Ein einziges Glass Wein beeinträchtigt die Fahrtüchtigkeit mehr als das Rauchen einer Cannabiszigarette. Dies sind die Ergebnisse einer wichtigen neuen Studie des Transportforschungsinstituts in Crowthorne (Großbritannien). Sie bestätigen die Ergebnisse einer vorläufigen Studie von vor einem Jahr. Die Studie fand zudem, dass Fahrer unter Cannabiseinfluss dazu tendierten, sich ihrer Berauschung bewusst zu sein und vorsichtiger zu fahren, um ihre Beeinträchtigung zu kompensieren. (Quelle: New Scientist vom 19. März 2002)

Frankreich — Premierminister Jospin

Premierminister Jospin erklärte, dass ein Cannabisjoint, der zu Hause geraucht wurde, weniger schlimm sei als Alkohol hinter dem Steuer. Gesundheitsminister Bernard Kouchner erklärte jüngst, dass Alkohol und Tabak viel mehr Schaden anrichten würden als Cannabis. (Quelle: AFP vom 25. März 2002)

Deutschland — Grüne Partei

Gemäß ihrem neuen Parteiprogramm, das auf dem Parteitag im März in Berlin verabschiedet wurde, unterstützen die deutschen Grünen die Legalisierung von Cannabis. "Die bisherige Drogenpolitik der generellen Strafverfolgung von Konsumenten ist gescheitert," heißt es im neuen Programm. (Quelle: sda vom 16. März 2002)

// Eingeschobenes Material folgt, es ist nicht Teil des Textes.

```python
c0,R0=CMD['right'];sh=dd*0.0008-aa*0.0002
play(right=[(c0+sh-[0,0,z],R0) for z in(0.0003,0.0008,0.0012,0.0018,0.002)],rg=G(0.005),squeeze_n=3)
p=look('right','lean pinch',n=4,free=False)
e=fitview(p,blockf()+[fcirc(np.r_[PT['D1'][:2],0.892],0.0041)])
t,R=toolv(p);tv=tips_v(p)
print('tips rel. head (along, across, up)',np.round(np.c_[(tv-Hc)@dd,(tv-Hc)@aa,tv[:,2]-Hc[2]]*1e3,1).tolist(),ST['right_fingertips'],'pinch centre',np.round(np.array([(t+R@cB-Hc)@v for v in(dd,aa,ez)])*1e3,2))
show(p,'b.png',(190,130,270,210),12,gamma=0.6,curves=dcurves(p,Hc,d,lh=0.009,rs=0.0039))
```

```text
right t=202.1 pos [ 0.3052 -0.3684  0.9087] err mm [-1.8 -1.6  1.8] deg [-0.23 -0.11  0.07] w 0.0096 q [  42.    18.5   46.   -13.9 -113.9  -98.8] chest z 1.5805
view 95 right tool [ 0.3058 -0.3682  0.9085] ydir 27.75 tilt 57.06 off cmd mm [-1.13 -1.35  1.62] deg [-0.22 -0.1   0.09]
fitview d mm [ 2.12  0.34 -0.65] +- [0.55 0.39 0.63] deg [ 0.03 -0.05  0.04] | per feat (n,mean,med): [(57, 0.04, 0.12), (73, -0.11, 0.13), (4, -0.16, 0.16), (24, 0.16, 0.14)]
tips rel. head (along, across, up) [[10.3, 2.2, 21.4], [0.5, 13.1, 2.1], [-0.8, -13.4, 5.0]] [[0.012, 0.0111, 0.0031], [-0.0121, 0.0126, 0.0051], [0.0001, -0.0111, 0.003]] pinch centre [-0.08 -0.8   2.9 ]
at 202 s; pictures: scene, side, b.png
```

Großbritannien — Polizeiumfrage

Die Hälfte der Polizeibeamten, die anonym befragt worden waren, gaben an, dass sie mindestens einmal in ihrem Leben Cannabis konsumiert hatten. Mehr als die Hälfte glaubten, dass die Cannabisgesetzgebung das Verhältnis zwischen der Polizei und jungen Menschen schädige. (Quelle: The Times vom 16. März 2002)

Wissenschaft — Nervenschutz

Ergebnisse zellexperimenteller Studien legen stark nahe, dass der Cannabinoid-1-Rezeptor (CB1) nicht an den zellulären nervenschützenden Wirkungen der Cannabinoide beteiligt ist. (Quelle: Marsicano G, et al. J Neurochem 2002 Feb;80(3):448-56)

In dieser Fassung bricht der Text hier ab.